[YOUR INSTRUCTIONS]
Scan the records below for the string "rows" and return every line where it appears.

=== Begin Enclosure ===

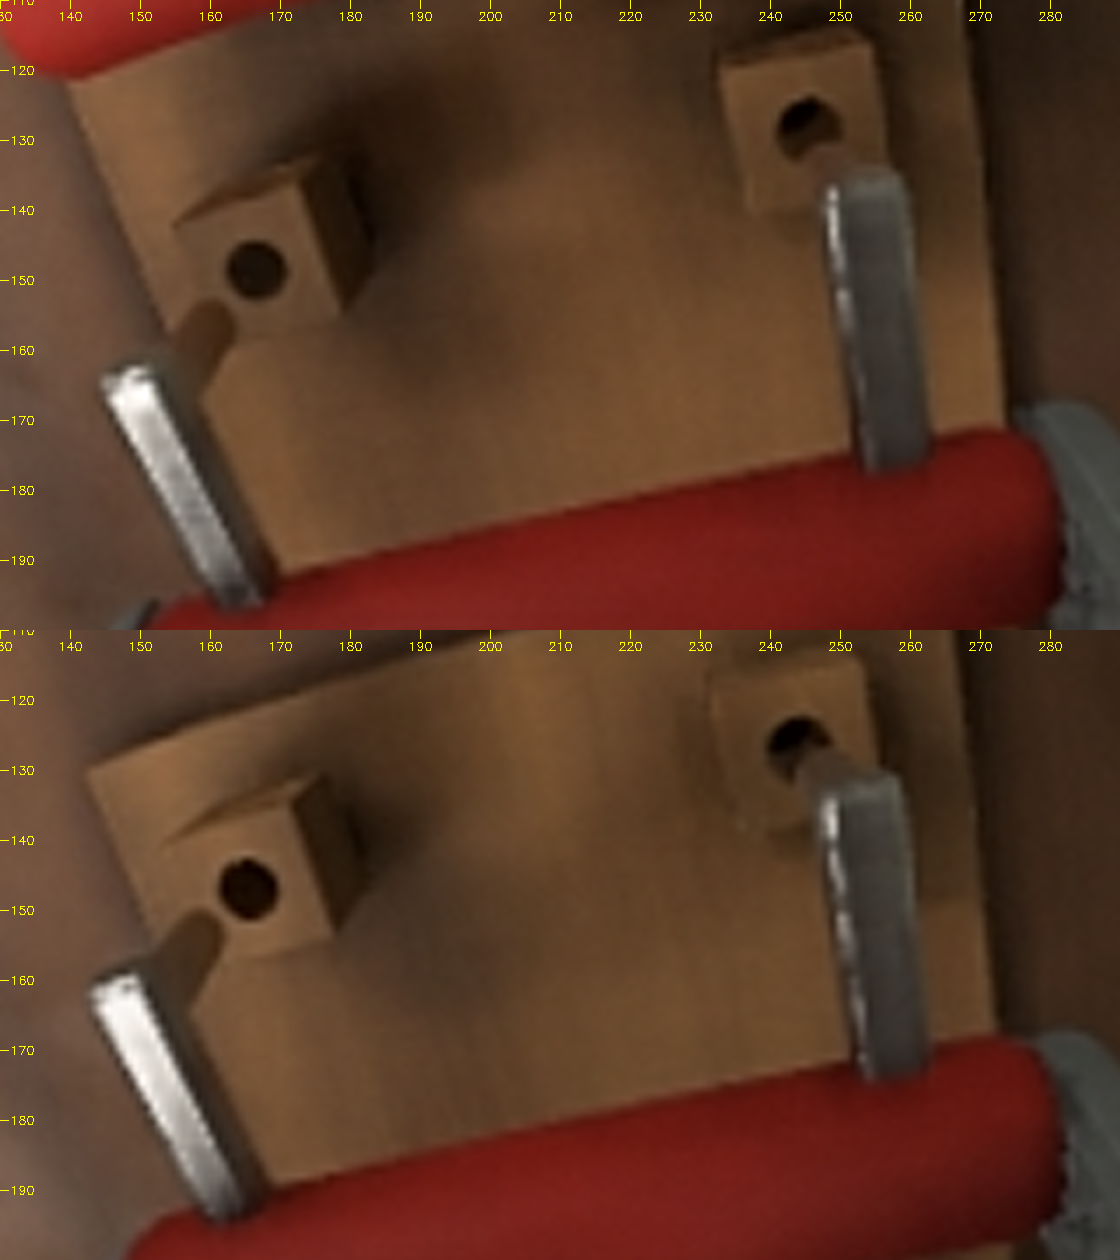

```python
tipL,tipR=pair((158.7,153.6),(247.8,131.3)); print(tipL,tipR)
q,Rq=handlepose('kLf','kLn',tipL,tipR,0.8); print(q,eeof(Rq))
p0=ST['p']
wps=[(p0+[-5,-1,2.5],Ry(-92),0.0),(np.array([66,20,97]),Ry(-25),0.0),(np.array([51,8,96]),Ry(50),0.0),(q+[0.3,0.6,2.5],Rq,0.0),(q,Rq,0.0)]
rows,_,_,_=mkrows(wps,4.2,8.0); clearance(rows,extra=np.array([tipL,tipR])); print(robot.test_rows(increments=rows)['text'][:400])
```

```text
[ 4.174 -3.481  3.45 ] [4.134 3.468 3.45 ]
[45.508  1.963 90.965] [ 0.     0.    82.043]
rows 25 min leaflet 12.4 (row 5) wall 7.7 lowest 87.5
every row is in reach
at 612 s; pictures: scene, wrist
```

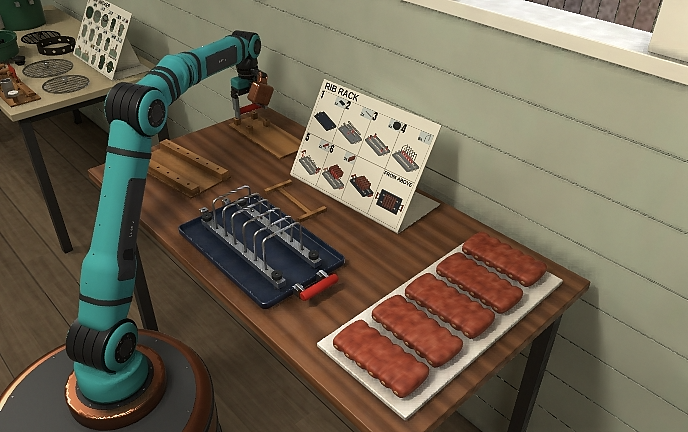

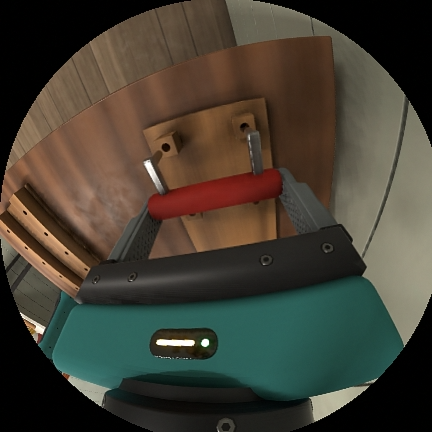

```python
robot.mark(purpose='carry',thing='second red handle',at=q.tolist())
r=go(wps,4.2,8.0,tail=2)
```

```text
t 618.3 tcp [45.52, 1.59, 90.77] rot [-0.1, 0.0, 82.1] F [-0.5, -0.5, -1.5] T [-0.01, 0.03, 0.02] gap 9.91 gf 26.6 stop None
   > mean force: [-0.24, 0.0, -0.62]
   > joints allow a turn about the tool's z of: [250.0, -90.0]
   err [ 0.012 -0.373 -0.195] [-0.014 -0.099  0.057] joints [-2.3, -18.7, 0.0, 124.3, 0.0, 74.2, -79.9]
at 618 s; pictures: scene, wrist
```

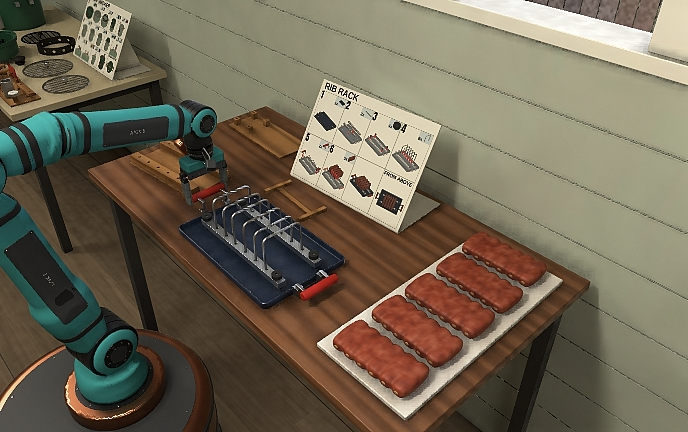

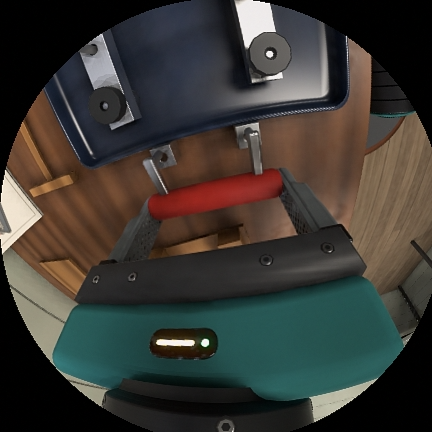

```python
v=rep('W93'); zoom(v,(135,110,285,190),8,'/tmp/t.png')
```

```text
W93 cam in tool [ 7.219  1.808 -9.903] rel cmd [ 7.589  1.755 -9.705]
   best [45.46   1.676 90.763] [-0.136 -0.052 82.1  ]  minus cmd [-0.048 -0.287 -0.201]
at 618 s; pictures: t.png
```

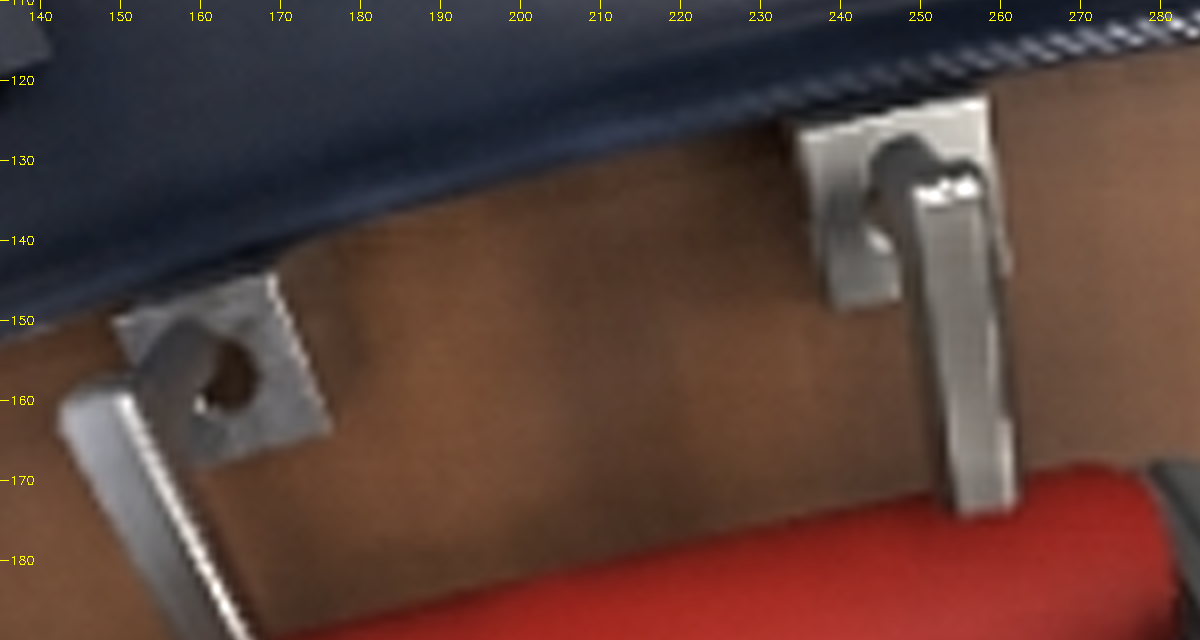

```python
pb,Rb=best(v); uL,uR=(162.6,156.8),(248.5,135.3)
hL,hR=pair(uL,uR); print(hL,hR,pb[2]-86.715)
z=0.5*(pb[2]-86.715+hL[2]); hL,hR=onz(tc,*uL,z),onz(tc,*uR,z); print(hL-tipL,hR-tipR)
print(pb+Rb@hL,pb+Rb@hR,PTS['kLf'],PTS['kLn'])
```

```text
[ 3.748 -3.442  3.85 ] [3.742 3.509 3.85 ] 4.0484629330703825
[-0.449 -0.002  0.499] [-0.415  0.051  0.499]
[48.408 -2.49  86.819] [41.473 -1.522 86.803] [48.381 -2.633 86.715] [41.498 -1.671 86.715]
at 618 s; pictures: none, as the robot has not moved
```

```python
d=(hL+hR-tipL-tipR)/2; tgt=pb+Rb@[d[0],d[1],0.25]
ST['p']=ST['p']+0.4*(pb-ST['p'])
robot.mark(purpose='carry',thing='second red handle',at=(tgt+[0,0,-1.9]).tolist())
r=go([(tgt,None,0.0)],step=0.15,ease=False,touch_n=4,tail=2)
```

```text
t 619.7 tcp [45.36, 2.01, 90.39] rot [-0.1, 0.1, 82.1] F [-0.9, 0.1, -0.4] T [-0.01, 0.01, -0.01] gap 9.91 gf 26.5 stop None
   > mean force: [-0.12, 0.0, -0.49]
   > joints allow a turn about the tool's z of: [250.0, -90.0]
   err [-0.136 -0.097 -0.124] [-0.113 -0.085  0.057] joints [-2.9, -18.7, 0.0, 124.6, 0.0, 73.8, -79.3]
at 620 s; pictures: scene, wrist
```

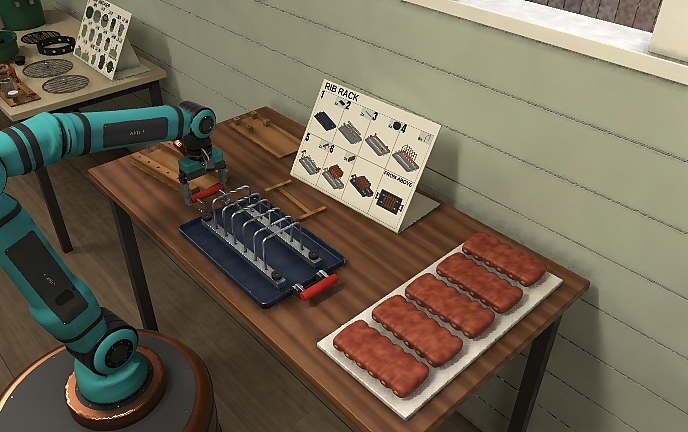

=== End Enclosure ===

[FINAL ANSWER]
rows,_,_,_=mkrows(wps,4.2,8.0); clearance(rows,extra=np.array([tipL,tipR])); print(robot.test_rows(increments=rows)['text'][:400])
rows 25 min leaflet 12.4 (row 5) wall 7.7 lowest 87.5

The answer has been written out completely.